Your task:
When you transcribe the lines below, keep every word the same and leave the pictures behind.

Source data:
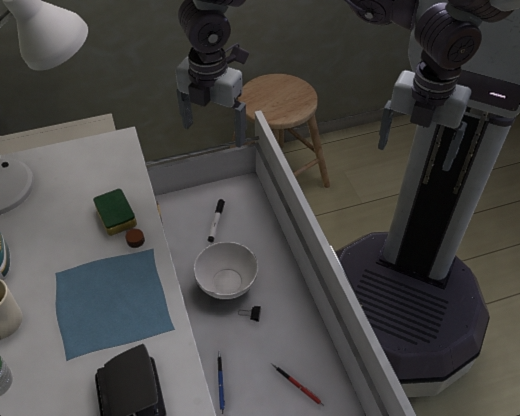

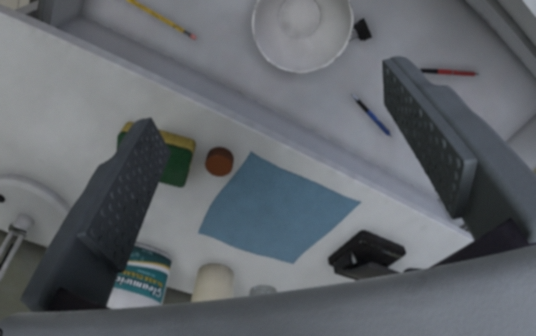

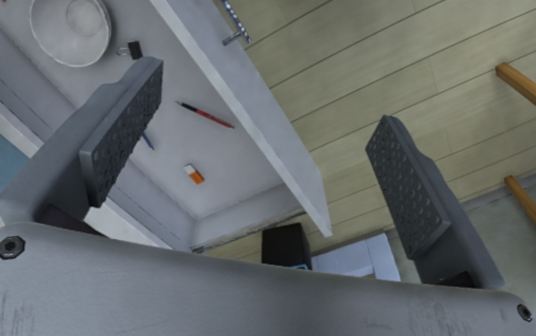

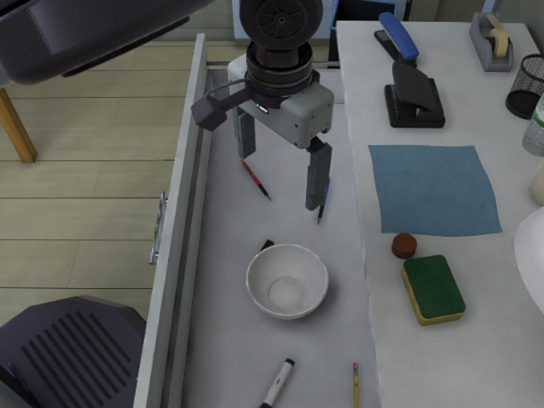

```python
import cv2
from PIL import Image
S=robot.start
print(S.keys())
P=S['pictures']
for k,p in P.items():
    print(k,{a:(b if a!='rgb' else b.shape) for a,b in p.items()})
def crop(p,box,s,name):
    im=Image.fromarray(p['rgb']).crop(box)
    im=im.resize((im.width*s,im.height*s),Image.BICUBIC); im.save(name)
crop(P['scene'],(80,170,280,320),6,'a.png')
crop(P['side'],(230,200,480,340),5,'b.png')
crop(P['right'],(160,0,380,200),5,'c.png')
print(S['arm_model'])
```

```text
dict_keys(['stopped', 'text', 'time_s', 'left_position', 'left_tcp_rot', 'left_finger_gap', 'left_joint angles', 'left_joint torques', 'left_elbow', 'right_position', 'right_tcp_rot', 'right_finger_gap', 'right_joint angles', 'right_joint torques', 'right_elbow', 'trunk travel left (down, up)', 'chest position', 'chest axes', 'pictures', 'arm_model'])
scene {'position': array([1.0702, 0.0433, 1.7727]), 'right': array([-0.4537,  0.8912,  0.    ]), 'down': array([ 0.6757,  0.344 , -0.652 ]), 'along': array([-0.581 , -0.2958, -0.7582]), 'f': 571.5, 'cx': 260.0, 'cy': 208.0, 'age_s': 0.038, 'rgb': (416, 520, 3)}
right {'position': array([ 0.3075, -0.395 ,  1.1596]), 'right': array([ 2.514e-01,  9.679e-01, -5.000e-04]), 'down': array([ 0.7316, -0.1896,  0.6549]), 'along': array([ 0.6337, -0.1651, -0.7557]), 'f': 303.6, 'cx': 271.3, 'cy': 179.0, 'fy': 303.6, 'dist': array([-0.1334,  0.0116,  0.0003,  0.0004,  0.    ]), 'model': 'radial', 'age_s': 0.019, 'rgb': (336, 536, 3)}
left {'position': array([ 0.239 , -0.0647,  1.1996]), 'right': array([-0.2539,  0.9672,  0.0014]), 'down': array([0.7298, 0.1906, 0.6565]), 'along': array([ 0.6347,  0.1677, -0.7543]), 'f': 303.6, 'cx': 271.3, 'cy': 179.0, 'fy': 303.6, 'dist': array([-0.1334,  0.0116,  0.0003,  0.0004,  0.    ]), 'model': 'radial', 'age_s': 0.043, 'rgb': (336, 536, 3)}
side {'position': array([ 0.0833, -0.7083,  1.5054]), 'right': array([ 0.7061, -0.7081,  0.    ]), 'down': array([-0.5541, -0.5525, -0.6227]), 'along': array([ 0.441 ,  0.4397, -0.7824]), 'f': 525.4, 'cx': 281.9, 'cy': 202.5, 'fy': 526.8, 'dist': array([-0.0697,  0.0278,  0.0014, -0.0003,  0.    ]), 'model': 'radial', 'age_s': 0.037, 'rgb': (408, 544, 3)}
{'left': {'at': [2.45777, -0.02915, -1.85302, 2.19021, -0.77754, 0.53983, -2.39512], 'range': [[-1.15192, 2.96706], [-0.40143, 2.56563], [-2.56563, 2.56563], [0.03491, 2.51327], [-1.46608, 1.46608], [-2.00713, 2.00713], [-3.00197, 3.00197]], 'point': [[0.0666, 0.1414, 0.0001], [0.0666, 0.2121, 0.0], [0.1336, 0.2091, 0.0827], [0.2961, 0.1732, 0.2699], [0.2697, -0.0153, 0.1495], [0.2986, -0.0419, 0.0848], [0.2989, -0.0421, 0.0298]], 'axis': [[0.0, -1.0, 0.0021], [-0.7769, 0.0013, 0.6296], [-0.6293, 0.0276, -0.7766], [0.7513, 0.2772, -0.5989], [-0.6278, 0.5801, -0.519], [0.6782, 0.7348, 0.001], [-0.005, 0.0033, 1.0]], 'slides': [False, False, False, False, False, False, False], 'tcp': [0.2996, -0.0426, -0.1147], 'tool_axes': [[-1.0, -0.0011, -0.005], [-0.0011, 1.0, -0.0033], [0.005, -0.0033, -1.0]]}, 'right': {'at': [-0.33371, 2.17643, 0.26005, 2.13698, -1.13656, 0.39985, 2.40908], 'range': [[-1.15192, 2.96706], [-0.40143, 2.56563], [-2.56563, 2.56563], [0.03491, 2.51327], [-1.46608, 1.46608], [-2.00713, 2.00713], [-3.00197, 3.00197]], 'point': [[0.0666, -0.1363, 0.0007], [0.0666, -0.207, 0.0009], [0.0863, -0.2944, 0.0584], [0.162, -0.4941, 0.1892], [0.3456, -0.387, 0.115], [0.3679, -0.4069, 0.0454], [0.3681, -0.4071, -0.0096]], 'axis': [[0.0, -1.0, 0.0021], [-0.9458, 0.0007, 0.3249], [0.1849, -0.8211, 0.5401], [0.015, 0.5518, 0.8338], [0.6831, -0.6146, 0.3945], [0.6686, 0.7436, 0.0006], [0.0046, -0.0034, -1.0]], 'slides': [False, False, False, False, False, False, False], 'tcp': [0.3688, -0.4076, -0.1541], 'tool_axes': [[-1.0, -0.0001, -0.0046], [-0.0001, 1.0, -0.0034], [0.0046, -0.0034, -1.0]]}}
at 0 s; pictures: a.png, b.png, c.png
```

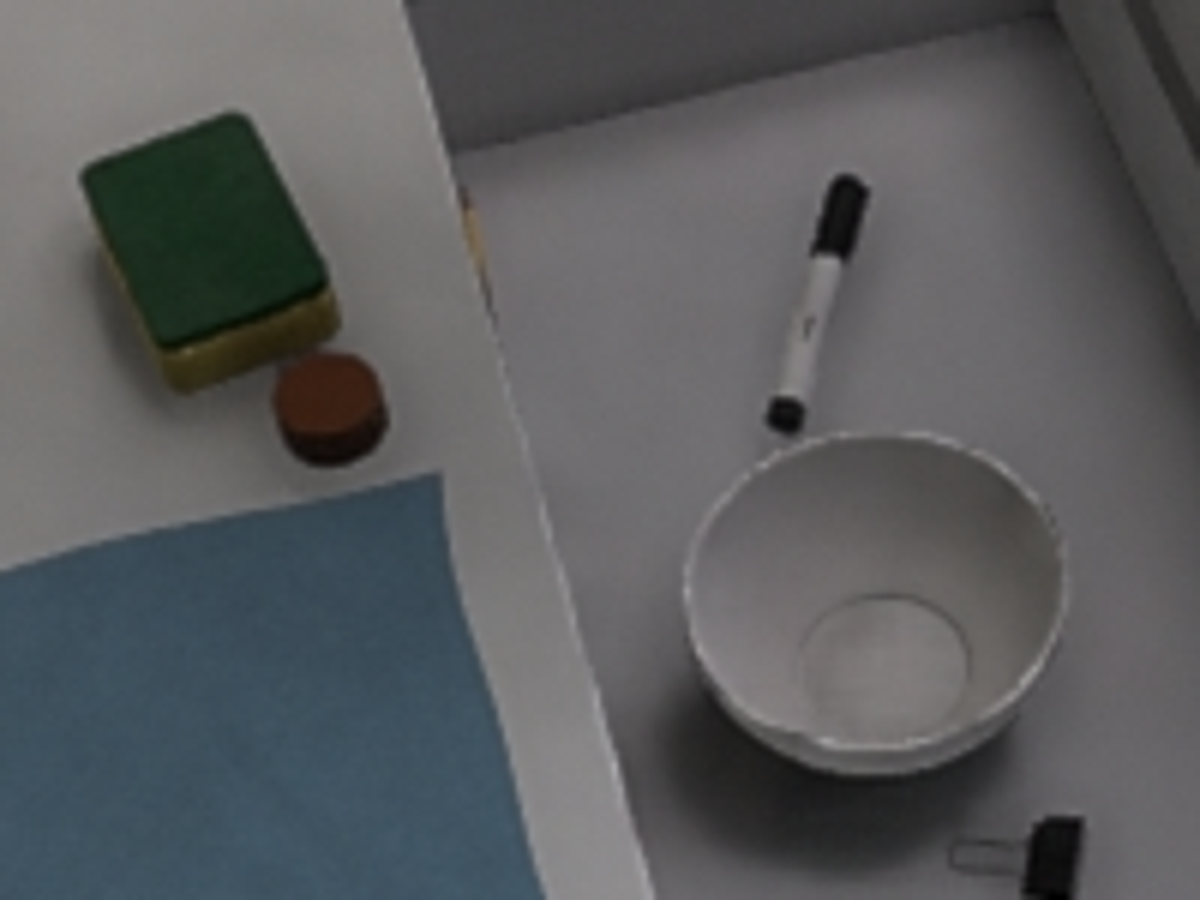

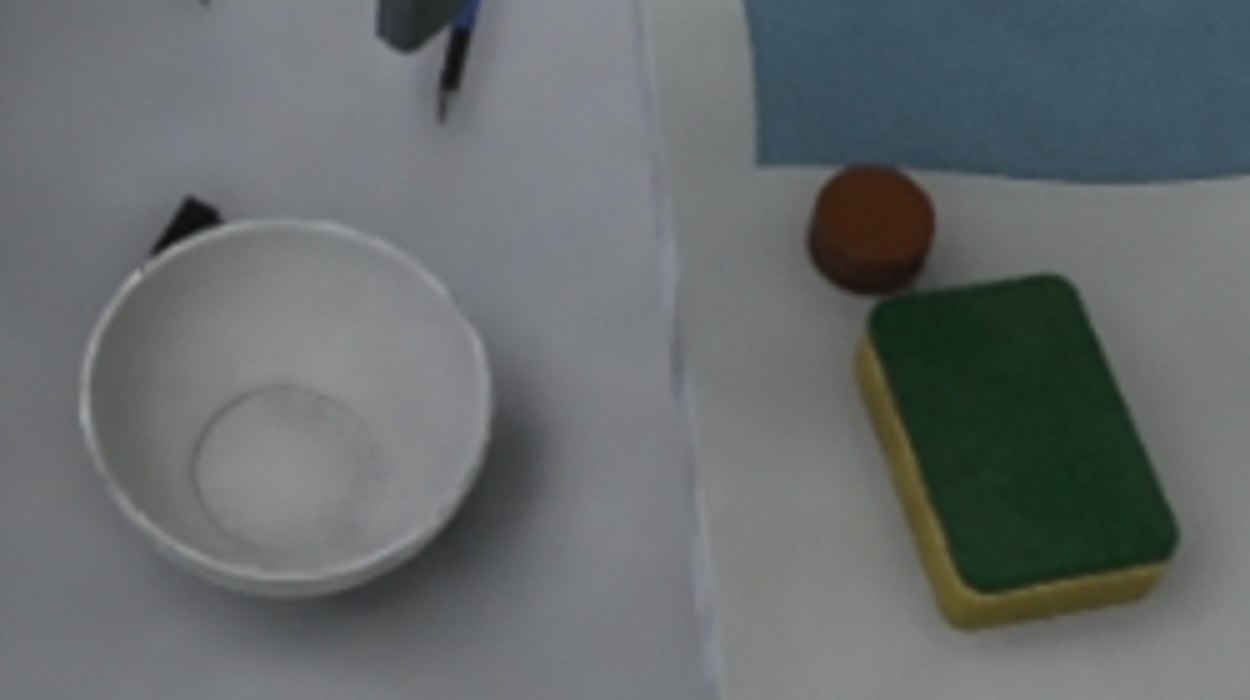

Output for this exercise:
```python
import cv2
from PIL import Image
S=robot.start
print(S.keys())
P=S['pictures']
for k,p in P.items():
    print(k,{a:(b if a!='rgb' else b.shape) for a,b in p.items()})
def crop(p,box,s,name):
    im=Image.fromarray(p['rgb']).crop(box)
    im=im.resize((im.width*s,im.height*s),Image.BICUBIC); im.save(name)
crop(P['scene'],(80,170,280,320),6,'a.png')
crop(P['side'],(230,200,480,340),5,'b.png')
crop(P['right'],(160,0,380,200),5,'c.png')
print(S['arm_model'])
```

```text
dict_keys(['stopped', 'text', 'time_s', 'left_position', 'left_tcp_rot', 'left_finger_gap', 'left_joint angles', 'left_joint torques', 'left_elbow', 'right_position', 'right_tcp_rot', 'right_finger_gap', 'right_joint angles', 'right_joint torques', 'right_elbow', 'trunk travel left (down, up)', 'chest position', 'chest axes', 'pictures', 'arm_model'])
scene {'position': array([1.0702, 0.0433, 1.7727]), 'right': array([-0.4537,  0.8912,  0.    ]), 'down': array([ 0.6757,  0.344 , -0.652 ]), 'along': array([-0.581 , -0.2958, -0.7582]), 'f': 571.5, 'cx': 260.0, 'cy': 208.0, 'age_s': 0.038, 'rgb': (416, 520, 3)}
right {'position': array([ 0.3075, -0.395 ,  1.1596]), 'right': array([ 2.514e-01,  9.679e-01, -5.000e-04]), 'down': array([ 0.7316, -0.1896,  0.6549]), 'along': array([ 0.6337, -0.1651, -0.7557]), 'f': 303.6, 'cx': 271.3, 'cy': 179.0, 'fy': 303.6, 'dist': array([-0.1334,  0.0116,  0.0003,  0.0004,  0.    ]), 'model': 'radial', 'age_s': 0.019, 'rgb': (336, 536, 3)}
left {'position': array([ 0.239 , -0.0647,  1.1996]), 'right': array([-0.2539,  0.9672,  0.0014]), 'down': array([0.7298, 0.1906, 0.6565]), 'along': array([ 0.6347,  0.1677, -0.7543]), 'f': 303.6, 'cx': 271.3, 'cy': 179.0, 'fy': 303.6, 'dist': array([-0.1334,  0.0116,  0.0003,  0.0004,  0.    ]), 'model': 'radial', 'age_s': 0.043, 'rgb': (336, 536, 3)}
side {'position': array([ 0.0833, -0.7083,  1.5054]), 'right': array([ 0.7061, -0.7081,  0.    ]), 'down': array([-0.5541, -0.5525, -0.6227]), 'along': array([ 0.441 ,  0.4397, -0.7824]), 'f': 525.4, 'cx': 281.9, 'cy': 202.5, 'fy': 526.8, 'dist': array([-0.0697,  0.0278,  0.0014, -0.0003,  0.    ]), 'model': 'radial', 'age_s': 0.037, 'rgb': (408, 544, 3)}
{'left': {'at': [2.45777, -0.02915, -1.85302, 2.19021, -0.77754, 0.53983, -2.39512], 'range': [[-1.15192, 2.96706], [-0.40143, 2.56563], [-2.56563, 2.56563], [0.03491, 2.51327], [-1.46608, 1.46608], [-2.00713, 2.00713], [-3.00197, 3.00197]], 'point': [[0.0666, 0.1414, 0.0001], [0.0666, 0.2121, 0.0], [0.1336, 0.2091, 0.0827], [0.2961, 0.1732, 0.2699], [0.2697, -0.0153, 0.1495], [0.2986, -0.0419, 0.0848], [0.2989, -0.0421, 0.0298]], 'axis': [[0.0, -1.0, 0.0021], [-0.7769, 0.0013, 0.6296], [-0.6293, 0.0276, -0.7766], [0.7513, 0.2772, -0.5989], [-0.6278, 0.5801, -0.519], [0.6782, 0.7348, 0.001], [-0.005, 0.0033, 1.0]], 'slides': [False, False, False, False, False, False, False], 'tcp': [0.2996, -0.0426, -0.1147], 'tool_axes': [[-1.0, -0.0011, -0.005], [-0.0011, 1.0, -0.0033], [0.005, -0.0033, -1.0]]}, 'right': {'at': [-0.33371, 2.17643, 0.26005, 2.13698, -1.13656, 0.39985, 2.40908], 'range': [[-1.15192, 2.96706], [-0.40143, 2.56563], [-2.56563, 2.56563], [0.03491, 2.51327], [-1.46608, 1.46608], [-2.00713, 2.00713], [-3.00197, 3.00197]], 'point': [[0.0666, -0.1363, 0.0007], [0.0666, -0.207, 0.0009], [0.0863, -0.2944, 0.0584], [0.162, -0.4941, 0.1892], [0.3456, -0.387, 0.115], [0.3679, -0.4069, 0.0454], [0.3681, -0.4071, -0.0096]], 'axis': [[0.0, -1.0, 0.0021], [-0.9458, 0.0007, 0.3249], [0.1849, -0.8211, 0.5401], [0.015, 0.5518, 0.8338], [0.6831, -0.6146, 0.3945], [0.6686, 0.7436, 0.0006], [0.0046, -0.0034, -1.0]], 'slides': [False, False, False, False, False, False, False], 'tcp': [0.3688, -0.4076, -0.1541], 'tool_axes': [[-1.0, -0.0001, -0.0046], [-0.0001, 1.0, -0.0034], [0.0046, -0.0034, -1.0]]}}
at 0 s; pictures: a.png, b.png, c.png
```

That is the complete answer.